Use a pastry brush to spread the melted butter all over the dough. Then sprinkle the dough with cinnamon sugar and pat it down gently to insure it sticks.
Roll up dough cut into 12 equal sized rolls (feel free to measure and cut each roll to be 2” long).
Line a 9x13 inch glass baking dish with parchment paper and lightly grease. Then place rolls in 4 rows of three, evenly spaced.
Cover and let rise until nearly doubled (about 30 minutes) then preheat the oven to 350 degrees F.

Bake Cinnamon Rolls
Once rolls are doubled in size, bake them in the preheated oven until golden brown, about 18-20 minutes. They will rise more in the oven. (NOTE: Check the center cinnamon rolls and make sure they are baked through. If your oven bakes cool or unevenly you may need to increase the baking time up to 10 minutes longer. If the top starts to brown before the center is baked, tent the baking pan with foil to prevent further browning).

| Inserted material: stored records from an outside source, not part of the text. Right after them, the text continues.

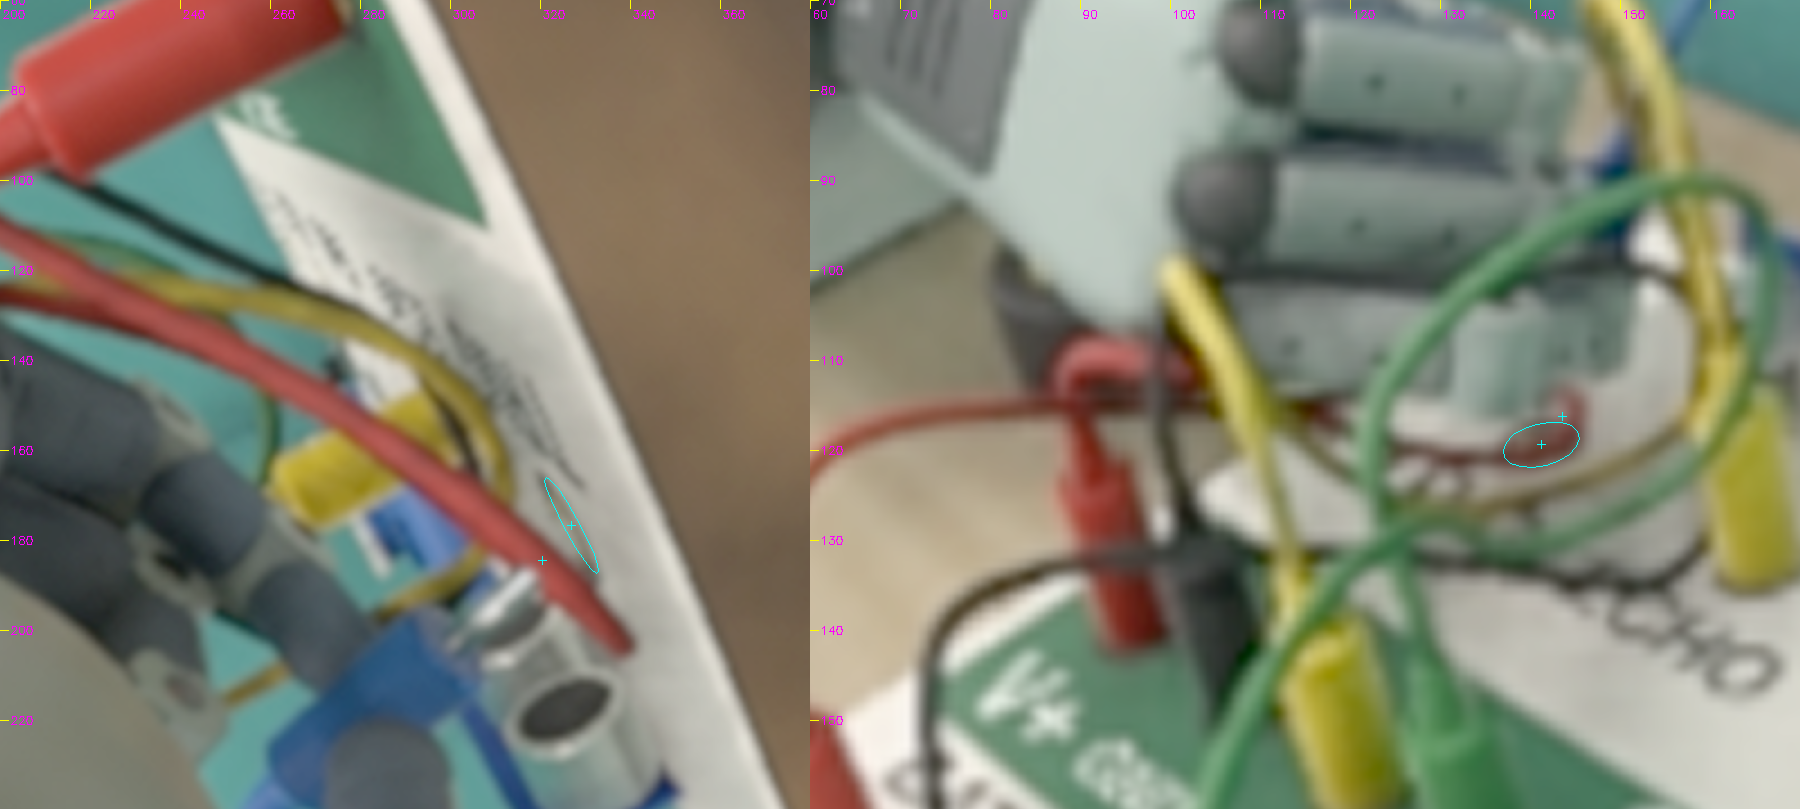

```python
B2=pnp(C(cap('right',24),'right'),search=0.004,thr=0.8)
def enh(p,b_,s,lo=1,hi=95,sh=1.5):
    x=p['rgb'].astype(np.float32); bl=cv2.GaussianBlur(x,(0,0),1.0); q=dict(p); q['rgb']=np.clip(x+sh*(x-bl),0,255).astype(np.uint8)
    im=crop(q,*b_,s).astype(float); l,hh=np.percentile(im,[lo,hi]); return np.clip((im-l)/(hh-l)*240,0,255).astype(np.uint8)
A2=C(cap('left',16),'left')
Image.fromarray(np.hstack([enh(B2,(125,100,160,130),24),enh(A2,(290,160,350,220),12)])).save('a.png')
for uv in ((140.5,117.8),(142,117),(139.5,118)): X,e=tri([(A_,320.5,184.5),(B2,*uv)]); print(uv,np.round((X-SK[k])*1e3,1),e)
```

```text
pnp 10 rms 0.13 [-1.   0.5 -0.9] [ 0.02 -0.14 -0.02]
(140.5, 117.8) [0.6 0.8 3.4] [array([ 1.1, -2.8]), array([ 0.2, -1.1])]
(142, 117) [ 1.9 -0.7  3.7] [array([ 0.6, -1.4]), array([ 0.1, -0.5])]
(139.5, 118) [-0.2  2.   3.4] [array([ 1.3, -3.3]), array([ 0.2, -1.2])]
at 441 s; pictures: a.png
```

Make the Cream Cheese Frosting
While rolls are baking, beat together cream cheese, butter, powdered sugar, vanilla extract and salt. Do NOT chill the frosting. Keep it at room temperature until the cinnamon rolls are baked.
Once the cinnamon rolls have bene removed from the oven, spread the cream cheese frosting on them while they are still warm. Let cool and serve warm.

unidra wrote:
Cinnamon Rice

This is kind of a do-it-as-you-go recipe. The measurements are not gospel - vary it to your taste. Pairs well with fish!

Ingredients
  • 1 cup of rice
  • 2 cups water
  • 1 tablespoon of cinnamon
  • 1 tsp of nutmeg
  • hot sauce to taste (I like it with sriracha or tabasco, red pepper flakes work too)
  • Optional: a tablespoon or two of butter (pulls out the flavor)

Instructions:
  1. Combine water, rice, and butter. Add spices in if you want - I prefer adding them later.
  2. If you're cooking white rice, simmer 20 minutes. If you're cooking brown rice, simmer 40 minutes. If you're cooking another rice, follow the instructions
  3. Add everything else if you didn't at the beginning.
  4. That's it. No, really. That's it.

    To vary it up or make it a full meal, you can add frozen veggies into it at the beginning, and the veggies will cook with the rice. Maybe add some tinned beans. Or cook some fish on the side.
sneesnaw wrote:
Cinnamon Swirl Bread


Ingredients
  • 1 ⅓ cups white sugar, divided
  • 2 teaspoons ground cinnamon
  • 2 cups all-purpose flour
  • 1 tablespoon baking powder
  • ½ teaspoon salt
  • 1 large egg, beaten
  • 1 cup milk
  • ⅓ cup vegetable oil


Instructions
  1. Preheat the oven to 350 degrees F (175 degrees C). Lightly grease a 9x5-inch loaf pan.
  2. Mix together 1/3 cup sugar and 2 teaspoons cinnamon in a small bowl; set aside.
  3. Combine flour, remaining 1 cup sugar, baking powder, and salt together in a large bowl. Combine egg, milk, and oil in a separate bowl; add to flour mixture. Stir until just moistened.
  4. Pour 1/2 of the batter into the prepared pan. Sprinkle with 1/2 of the reserved cinnamon-sugar mixture. Repeat with remaining batter and cinnamon-sugar mixture. Draw a knife through batter to marble.
  5. Bake in the preheated oven until a toothpick inserted into the center of the loaf comes out clean, 45 to 50 minutes.
  6. Let cool in the pan for 10 minutes before removing to a wire rack to cool completely. Wrap in foil and let sit overnight before slicing.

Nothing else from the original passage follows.